Pink Floyd’s Roger Waters Discusses The Influence Of John Lennon In Unearthed Interview
Words by Riley Fitzgerald
Graphic by Press
“I only met John Lennon once, to my huge regret, and that was in the control room at Number 2,” Roger Waters once shared with Rolling Stone. “He was a bit acerbic. He was quite snotty – so was I!”
This crossing of paths occurred in at one of the Beatles’ recording sessions for Sgt. Pepper’s Lonely Hearts Club Band while Pink Floyd were also at Abbey Road recording their own 1967 debut Piper At the Gates of Dawn.
The Beatles’ and Lennon’s solo work were an immense influence on the Pink Floyd visionary, something he expands upon in the following transcript of a 2000 MSN webcast.

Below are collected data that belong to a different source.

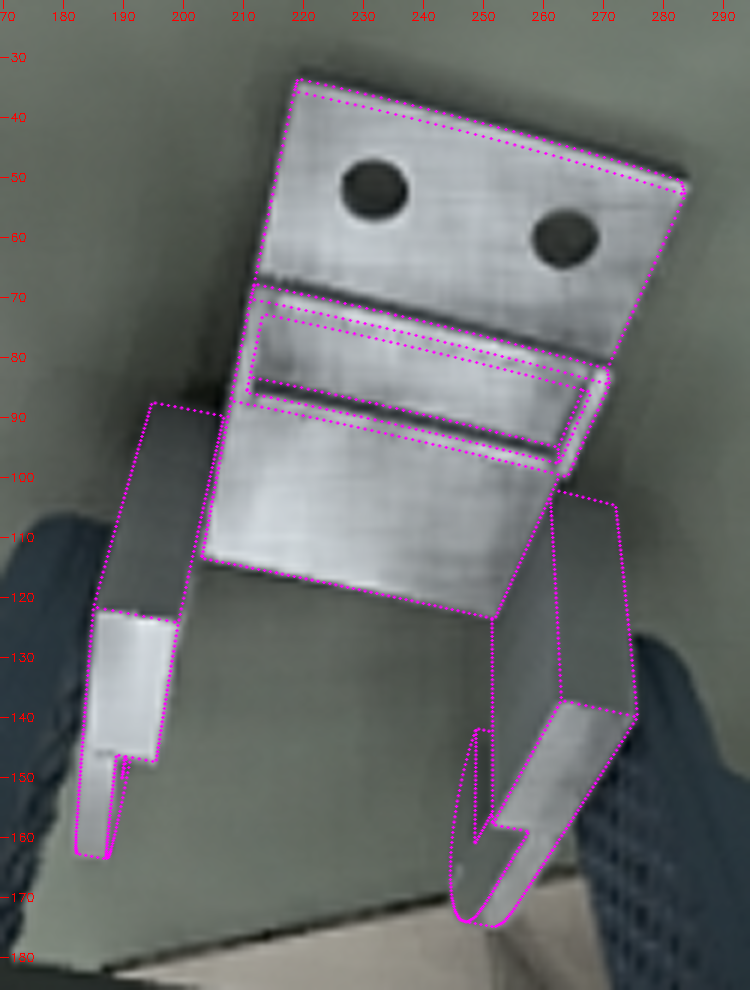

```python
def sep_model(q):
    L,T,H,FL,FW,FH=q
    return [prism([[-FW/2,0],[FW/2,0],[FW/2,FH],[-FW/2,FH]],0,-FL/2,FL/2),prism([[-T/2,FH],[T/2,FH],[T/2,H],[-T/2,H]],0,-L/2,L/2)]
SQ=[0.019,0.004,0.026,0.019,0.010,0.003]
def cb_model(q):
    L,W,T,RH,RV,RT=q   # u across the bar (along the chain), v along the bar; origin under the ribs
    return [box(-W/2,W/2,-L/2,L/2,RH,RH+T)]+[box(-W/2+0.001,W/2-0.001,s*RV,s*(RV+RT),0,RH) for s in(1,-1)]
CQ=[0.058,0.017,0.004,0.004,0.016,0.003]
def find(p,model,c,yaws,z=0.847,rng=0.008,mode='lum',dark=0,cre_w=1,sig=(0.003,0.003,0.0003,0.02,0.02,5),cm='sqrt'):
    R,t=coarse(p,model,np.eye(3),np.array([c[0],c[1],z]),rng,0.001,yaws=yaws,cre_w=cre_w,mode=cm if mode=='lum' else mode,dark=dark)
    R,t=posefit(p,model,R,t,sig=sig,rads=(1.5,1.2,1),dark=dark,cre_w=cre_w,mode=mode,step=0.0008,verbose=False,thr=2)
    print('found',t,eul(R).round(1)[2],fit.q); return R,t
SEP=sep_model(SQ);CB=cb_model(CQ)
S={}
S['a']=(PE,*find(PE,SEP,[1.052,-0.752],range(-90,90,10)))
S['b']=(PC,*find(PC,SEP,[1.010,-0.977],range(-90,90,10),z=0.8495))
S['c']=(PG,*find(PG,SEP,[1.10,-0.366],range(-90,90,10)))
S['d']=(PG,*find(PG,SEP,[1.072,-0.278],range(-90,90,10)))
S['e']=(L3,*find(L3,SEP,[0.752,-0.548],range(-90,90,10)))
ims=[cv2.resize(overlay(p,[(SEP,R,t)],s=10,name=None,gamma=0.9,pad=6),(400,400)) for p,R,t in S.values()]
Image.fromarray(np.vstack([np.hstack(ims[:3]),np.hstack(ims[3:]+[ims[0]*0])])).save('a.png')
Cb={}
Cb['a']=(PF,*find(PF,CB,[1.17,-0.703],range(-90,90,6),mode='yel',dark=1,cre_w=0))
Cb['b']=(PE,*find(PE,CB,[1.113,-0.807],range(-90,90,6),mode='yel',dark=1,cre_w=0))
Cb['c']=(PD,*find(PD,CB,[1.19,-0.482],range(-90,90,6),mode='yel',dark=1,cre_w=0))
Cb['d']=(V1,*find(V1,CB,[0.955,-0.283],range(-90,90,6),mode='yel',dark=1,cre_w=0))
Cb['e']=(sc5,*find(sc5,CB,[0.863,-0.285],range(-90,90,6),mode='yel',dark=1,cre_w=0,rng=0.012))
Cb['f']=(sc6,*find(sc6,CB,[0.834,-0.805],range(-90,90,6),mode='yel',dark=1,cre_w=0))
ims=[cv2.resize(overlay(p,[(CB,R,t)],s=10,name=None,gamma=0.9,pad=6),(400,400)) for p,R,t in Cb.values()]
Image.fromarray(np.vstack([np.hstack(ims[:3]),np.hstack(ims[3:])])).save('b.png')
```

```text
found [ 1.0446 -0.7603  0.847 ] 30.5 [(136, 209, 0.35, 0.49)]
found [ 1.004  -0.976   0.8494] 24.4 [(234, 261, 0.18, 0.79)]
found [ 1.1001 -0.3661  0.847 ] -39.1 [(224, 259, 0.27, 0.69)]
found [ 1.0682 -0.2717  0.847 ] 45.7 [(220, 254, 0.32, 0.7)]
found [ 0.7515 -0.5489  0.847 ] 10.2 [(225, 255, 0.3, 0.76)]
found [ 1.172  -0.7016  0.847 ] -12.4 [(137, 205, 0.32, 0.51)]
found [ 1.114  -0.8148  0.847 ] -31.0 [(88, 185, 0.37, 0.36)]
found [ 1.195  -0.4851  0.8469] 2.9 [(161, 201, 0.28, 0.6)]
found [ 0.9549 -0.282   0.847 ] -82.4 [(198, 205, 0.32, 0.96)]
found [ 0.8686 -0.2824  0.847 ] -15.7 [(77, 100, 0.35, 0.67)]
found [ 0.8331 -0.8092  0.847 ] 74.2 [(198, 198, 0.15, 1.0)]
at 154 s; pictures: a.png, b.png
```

Question: What other artist’s work interests you?
Roger Waters: I think John Lennon’s first solo album will always be in my top five. Neil Young is a big favorite of mine. His performance in that film was stunning. I think a great singer-songwriter is the best part of the musical spectrum. I was watching the last waltz because I’ll be filming. I was struck by the rawness of The Band’s Big Pink.
Later, Waters mentions John Lennon again.
Question: Your three wishes?
Roger Waters: That the innocent should be spared, the guilty should be forgiven and that John Lennon should have been seen as right when he said, “all you need is love.”
13 years after his MSN webcast took place Waters would cover Lennon’s ‘Imagine’ at a Stand Up For Heroes charity concert.
In 1985 Waters would cover Lennon’s ‘Across the Universe’ for a BBC TV special ‘A Journey in the Life of John Lennon.’
Waters would also elaborate upon the influence of Lennon alongside of the rest of the Beatles on Pink Floyd‘s own work in a 2015 interview with radio station KLCS.
“I learned from John Lennon and Paul McCartney and George Harrison,” he shared, “that it was okay for us to write about our lives, and what we felt — and to express ourselves… That we could be free artists and that there was a value in that freedom. And there was.”